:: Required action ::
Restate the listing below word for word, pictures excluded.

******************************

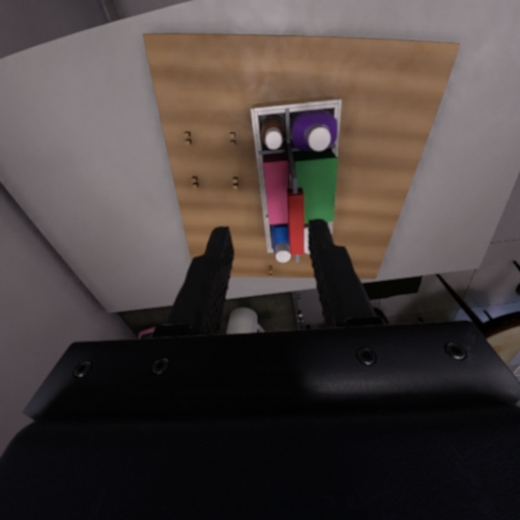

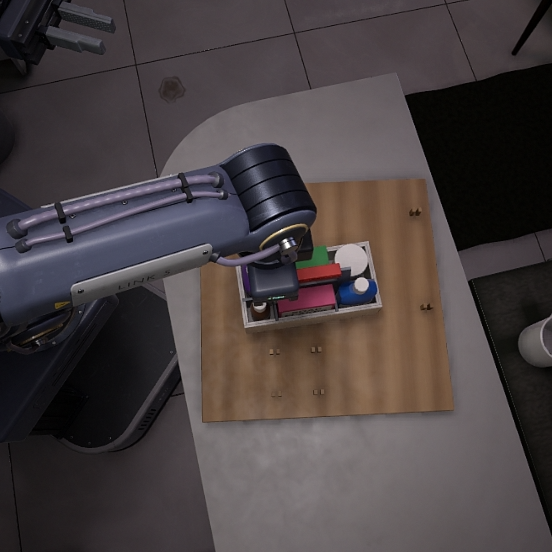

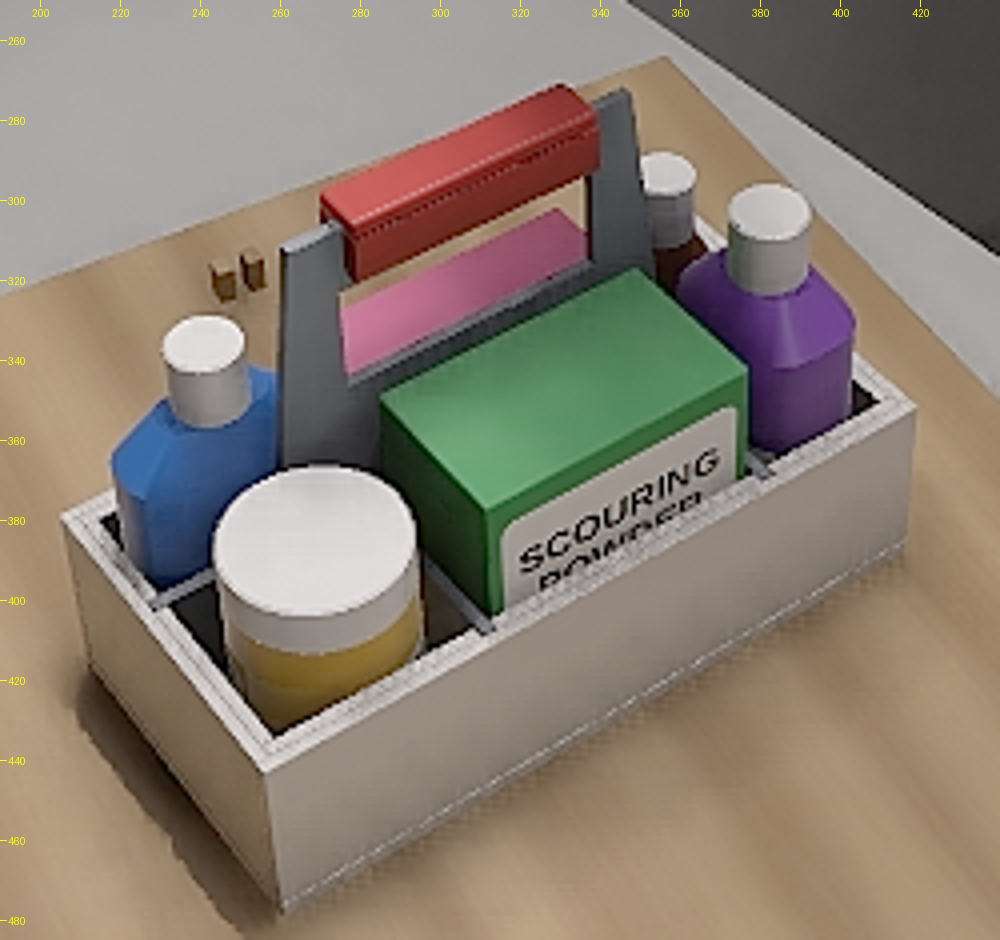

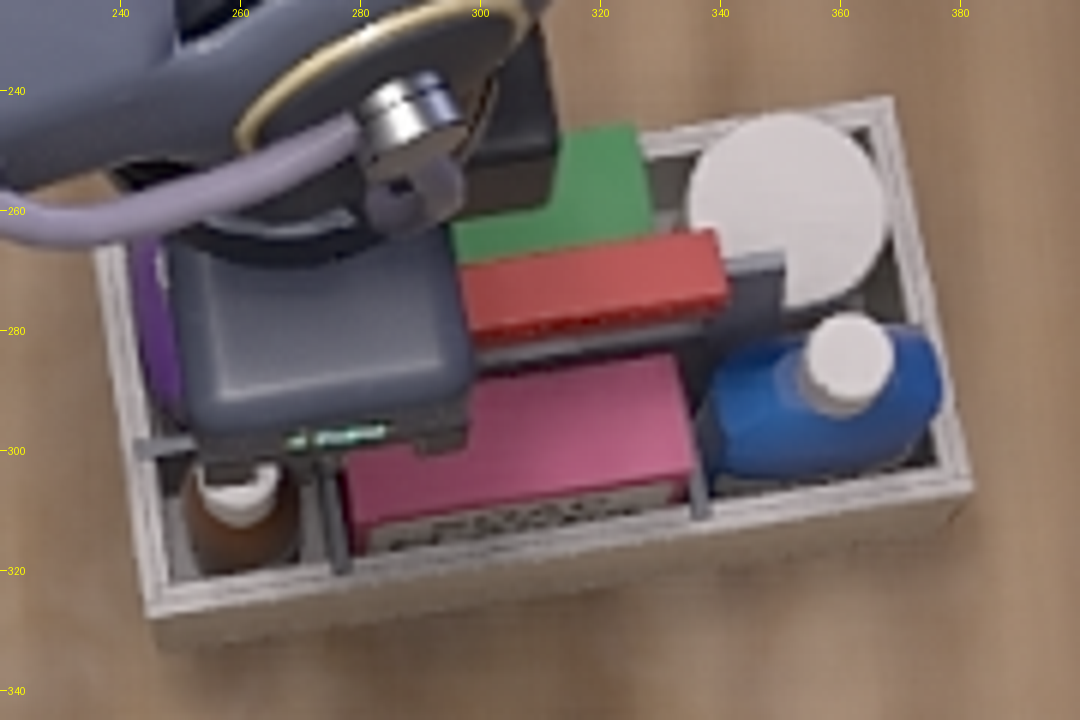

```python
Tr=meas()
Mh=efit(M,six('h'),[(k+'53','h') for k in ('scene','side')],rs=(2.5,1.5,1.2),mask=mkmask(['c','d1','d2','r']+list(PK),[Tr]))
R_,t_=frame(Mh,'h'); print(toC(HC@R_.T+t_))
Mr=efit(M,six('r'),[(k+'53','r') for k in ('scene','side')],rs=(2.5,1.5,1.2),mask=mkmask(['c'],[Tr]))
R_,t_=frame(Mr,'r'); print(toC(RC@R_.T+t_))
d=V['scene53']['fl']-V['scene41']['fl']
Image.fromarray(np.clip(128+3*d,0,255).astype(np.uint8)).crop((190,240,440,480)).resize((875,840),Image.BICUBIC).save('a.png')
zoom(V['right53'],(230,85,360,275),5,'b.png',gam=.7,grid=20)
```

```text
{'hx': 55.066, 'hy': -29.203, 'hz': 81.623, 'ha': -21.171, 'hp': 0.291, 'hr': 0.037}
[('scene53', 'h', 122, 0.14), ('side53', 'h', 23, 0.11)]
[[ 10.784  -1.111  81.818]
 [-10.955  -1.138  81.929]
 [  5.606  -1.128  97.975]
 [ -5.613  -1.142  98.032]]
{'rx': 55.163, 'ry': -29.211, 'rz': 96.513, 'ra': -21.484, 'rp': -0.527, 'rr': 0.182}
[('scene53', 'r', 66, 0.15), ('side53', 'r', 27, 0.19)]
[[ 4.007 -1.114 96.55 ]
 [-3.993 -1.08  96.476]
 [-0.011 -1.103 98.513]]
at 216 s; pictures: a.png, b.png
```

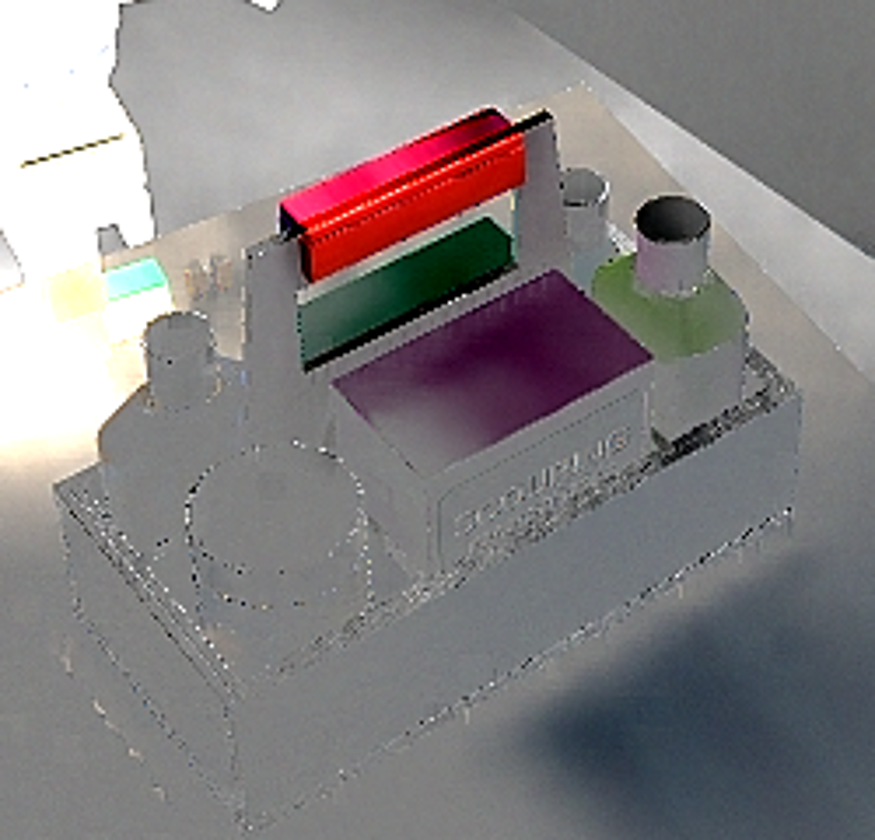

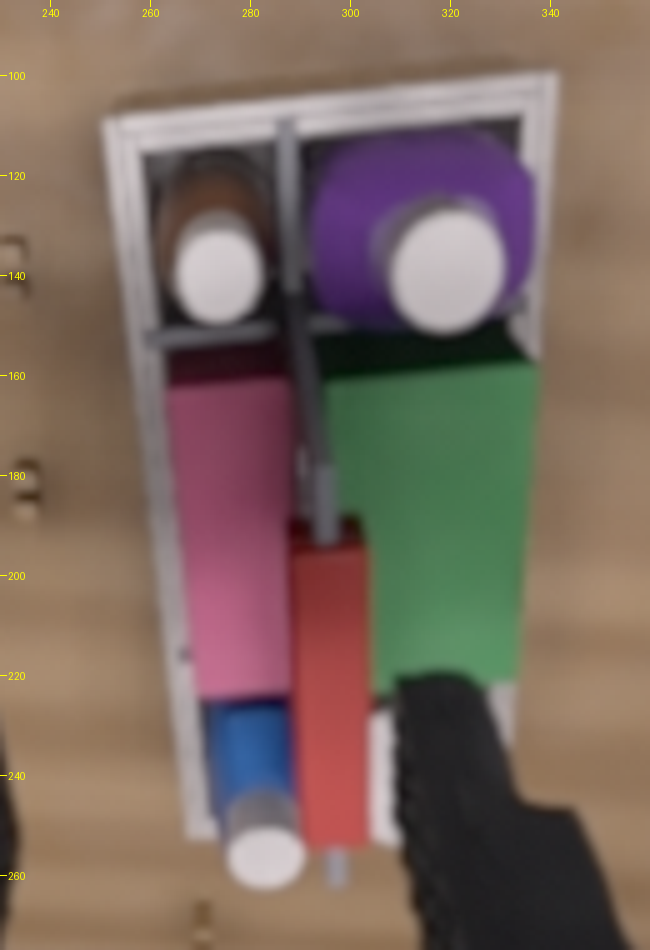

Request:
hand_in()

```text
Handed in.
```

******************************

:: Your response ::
```python
Tr=meas()
Mh=efit(M,six('h'),[(k+'53','h') for k in ('scene','side')],rs=(2.5,1.5,1.2),mask=mkmask(['c','d1','d2','r']+list(PK),[Tr]))
R_,t_=frame(Mh,'h'); print(toC(HC@R_.T+t_))
Mr=efit(M,six('r'),[(k+'53','r') for k in ('scene','side')],rs=(2.5,1.5,1.2),mask=mkmask(['c'],[Tr]))
R_,t_=frame(Mr,'r'); print(toC(RC@R_.T+t_))
d=V['scene53']['fl']-V['scene41']['fl']
Image.fromarray(np.clip(128+3*d,0,255).astype(np.uint8)).crop((190,240,440,480)).resize((875,840),Image.BICUBIC).save('a.png')
zoom(V['right53'],(230,85,360,275),5,'b.png',gam=.7,grid=20)
```

```text
{'hx': 55.066, 'hy': -29.203, 'hz': 81.623, 'ha': -21.171, 'hp': 0.291, 'hr': 0.037}
[('scene53', 'h', 122, 0.14), ('side53', 'h', 23, 0.11)]
[[ 10.784  -1.111  81.818]
 [-10.955  -1.138  81.929]
 [  5.606  -1.128  97.975]
 [ -5.613  -1.142  98.032]]
{'rx': 55.163, 'ry': -29.211, 'rz': 96.513, 'ra': -21.484, 'rp': -0.527, 'rr': 0.182}
[('scene53', 'r', 66, 0.15), ('side53', 'r', 27, 0.19)]
[[ 4.007 -1.114 96.55 ]
 [-3.993 -1.08  96.476]
 [-0.011 -1.103 98.513]]
at 216 s; pictures: a.png, b.png
```



Request:
hand_in()

```text
Handed in.
```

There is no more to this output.